The first step in developing good supplier relationship management skills is to define the concert. According to Rogers, some people think of it as a piece of software by that name. Others consider it to be the relationships they have with their key suppliers, designed to get the most value out of them. Still others see supplier relationship management as a strategy for managing the whole supply base. Rogers subscribes to the third definition. “The goal is to get value and performance, while at the same time managing the risk.” Rogers believes.
The Green Supply Chain. There is no denying that “green” has captured the minds of most people, including corporate executives. According to Jessica Fullmer, chairman and founder of the Sustainable Business Institute (www.sustainablebusiness.org), interest in the concept is huge, especially since Al Gore's movie (“An Inconvenient Truth”) and more recently his Nobel Prize award. Another significant trigger, she believes, was the speech given by author and environmentalist Bill McKibben at the 2007 CERES Conference in Boston, attended by 650 executives. “McKibben noted that it's not ten years, but rather two to four years, before CO2 emissions rise to the point where, for the first time in history, the natural systems will lose the abilities to repair themselves,” says Fullmer. “There were senior executives from hundreds of companies in attendance, and you could hear a pin drop.”
Within the past year, Fullmer has seen a significant increase in the number of companies seeking speakers, seminars, and other resources to help them get on the “green” track.

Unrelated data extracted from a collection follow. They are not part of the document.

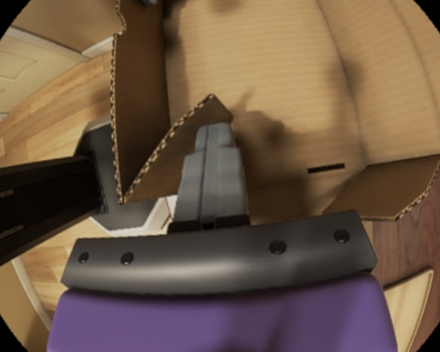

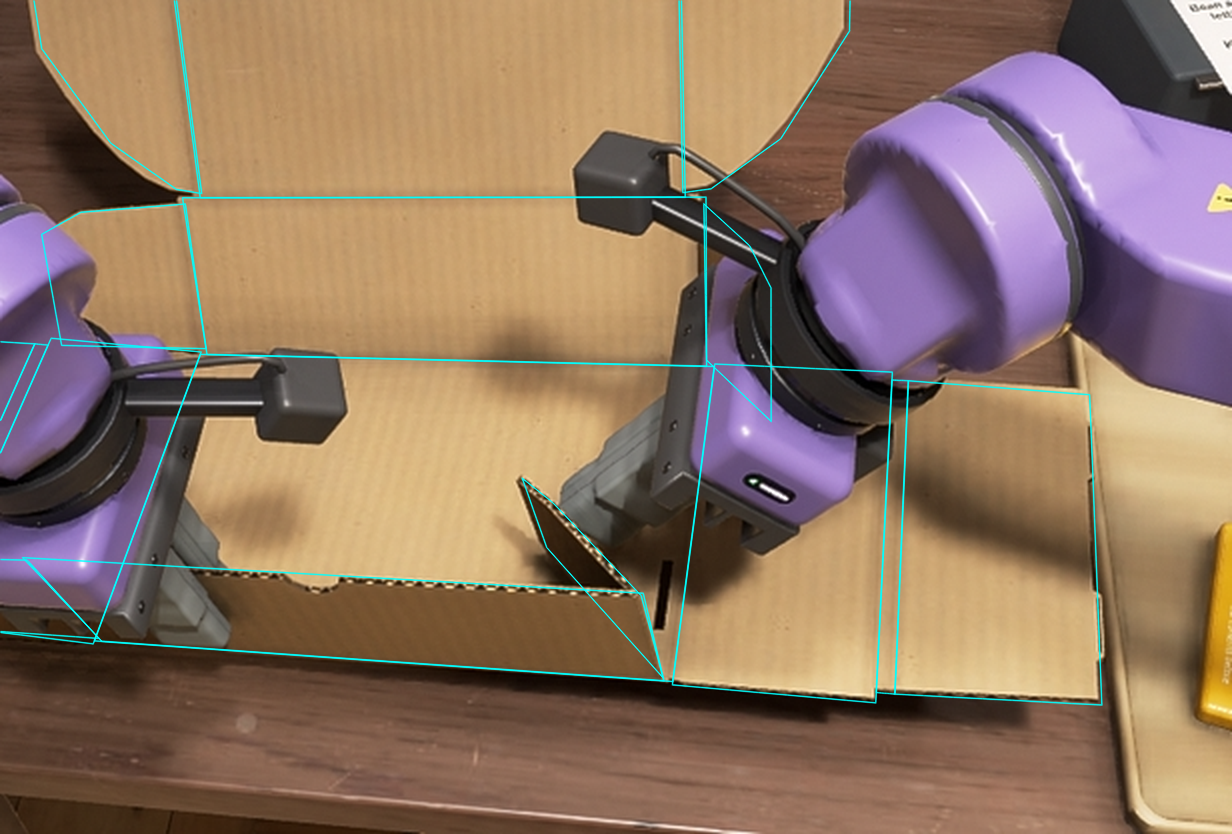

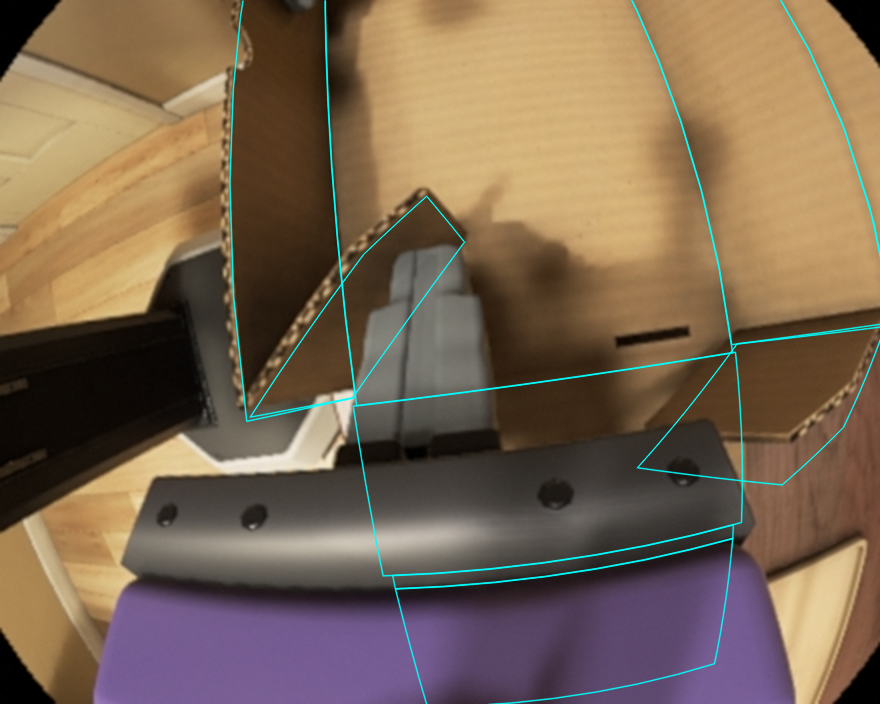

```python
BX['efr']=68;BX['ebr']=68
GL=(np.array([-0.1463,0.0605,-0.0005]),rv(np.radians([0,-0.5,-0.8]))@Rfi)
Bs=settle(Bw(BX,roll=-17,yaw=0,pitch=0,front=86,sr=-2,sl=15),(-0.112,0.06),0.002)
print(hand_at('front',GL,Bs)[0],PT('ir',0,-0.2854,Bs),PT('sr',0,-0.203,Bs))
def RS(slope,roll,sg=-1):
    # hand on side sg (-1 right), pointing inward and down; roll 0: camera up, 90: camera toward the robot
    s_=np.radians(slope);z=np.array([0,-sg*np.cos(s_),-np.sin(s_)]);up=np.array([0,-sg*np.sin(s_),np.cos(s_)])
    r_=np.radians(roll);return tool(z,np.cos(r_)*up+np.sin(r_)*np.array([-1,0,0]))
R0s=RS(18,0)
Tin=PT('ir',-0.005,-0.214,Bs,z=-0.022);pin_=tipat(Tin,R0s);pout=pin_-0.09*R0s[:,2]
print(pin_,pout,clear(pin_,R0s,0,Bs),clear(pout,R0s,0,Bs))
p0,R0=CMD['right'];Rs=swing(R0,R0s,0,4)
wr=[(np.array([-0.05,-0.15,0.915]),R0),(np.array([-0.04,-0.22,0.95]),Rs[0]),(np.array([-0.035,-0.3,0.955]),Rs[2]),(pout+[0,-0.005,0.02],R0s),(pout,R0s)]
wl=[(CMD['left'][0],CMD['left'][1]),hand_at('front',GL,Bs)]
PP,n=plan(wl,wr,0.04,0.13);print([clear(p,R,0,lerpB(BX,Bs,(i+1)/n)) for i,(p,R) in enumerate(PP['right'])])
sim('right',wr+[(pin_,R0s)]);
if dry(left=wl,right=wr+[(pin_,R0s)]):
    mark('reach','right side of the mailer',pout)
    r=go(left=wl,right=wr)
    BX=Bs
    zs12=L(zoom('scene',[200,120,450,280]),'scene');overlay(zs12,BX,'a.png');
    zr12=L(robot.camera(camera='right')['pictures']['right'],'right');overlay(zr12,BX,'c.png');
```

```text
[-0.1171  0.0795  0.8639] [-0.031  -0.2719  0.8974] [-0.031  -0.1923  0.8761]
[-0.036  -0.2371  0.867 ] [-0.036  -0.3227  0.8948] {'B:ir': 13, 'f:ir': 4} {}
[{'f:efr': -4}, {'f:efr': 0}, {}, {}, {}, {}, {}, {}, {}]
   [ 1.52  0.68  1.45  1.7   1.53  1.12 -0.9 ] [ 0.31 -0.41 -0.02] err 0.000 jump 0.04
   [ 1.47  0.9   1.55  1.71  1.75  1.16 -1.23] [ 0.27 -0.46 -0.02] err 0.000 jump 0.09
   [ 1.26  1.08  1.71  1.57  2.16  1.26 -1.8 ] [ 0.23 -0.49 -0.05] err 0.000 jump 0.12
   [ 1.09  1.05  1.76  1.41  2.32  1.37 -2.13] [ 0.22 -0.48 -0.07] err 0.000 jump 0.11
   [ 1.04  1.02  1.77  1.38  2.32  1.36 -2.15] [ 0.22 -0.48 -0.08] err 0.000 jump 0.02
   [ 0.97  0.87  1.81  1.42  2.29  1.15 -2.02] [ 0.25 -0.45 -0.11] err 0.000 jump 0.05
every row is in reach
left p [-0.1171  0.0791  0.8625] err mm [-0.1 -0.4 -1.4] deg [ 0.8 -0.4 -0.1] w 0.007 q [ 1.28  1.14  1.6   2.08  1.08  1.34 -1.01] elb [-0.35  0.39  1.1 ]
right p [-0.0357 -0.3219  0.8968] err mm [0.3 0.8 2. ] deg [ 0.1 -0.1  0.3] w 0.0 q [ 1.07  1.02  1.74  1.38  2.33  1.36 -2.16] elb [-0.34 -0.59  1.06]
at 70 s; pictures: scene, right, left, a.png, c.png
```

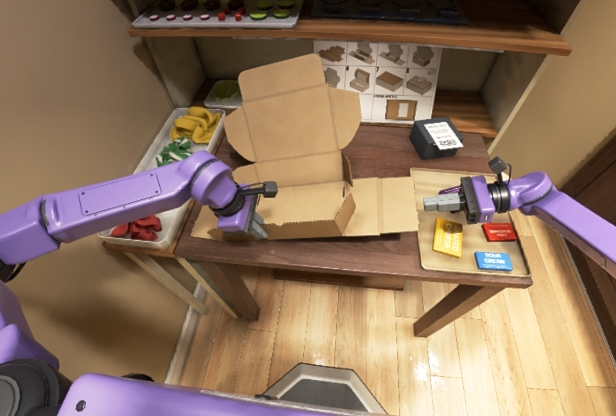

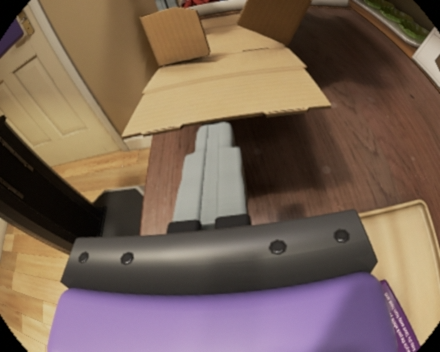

One company making a strong commitment to “green” management, including supplier relationships, is Wal-Mart. In late 2005, the company laid out these three interlinked goals:
- Be supplied 100 percent by renewable energy.
- Create zero waste.
- Sell products that sustain Wal-Mart's resources and the environment.
These goals have necessitated transforming the Wal-Mart supply chain and working more closely with suppliers. For example, the company is now providing suppliers with knowledge and process assistance in tandem with environmental nonprofit organizations.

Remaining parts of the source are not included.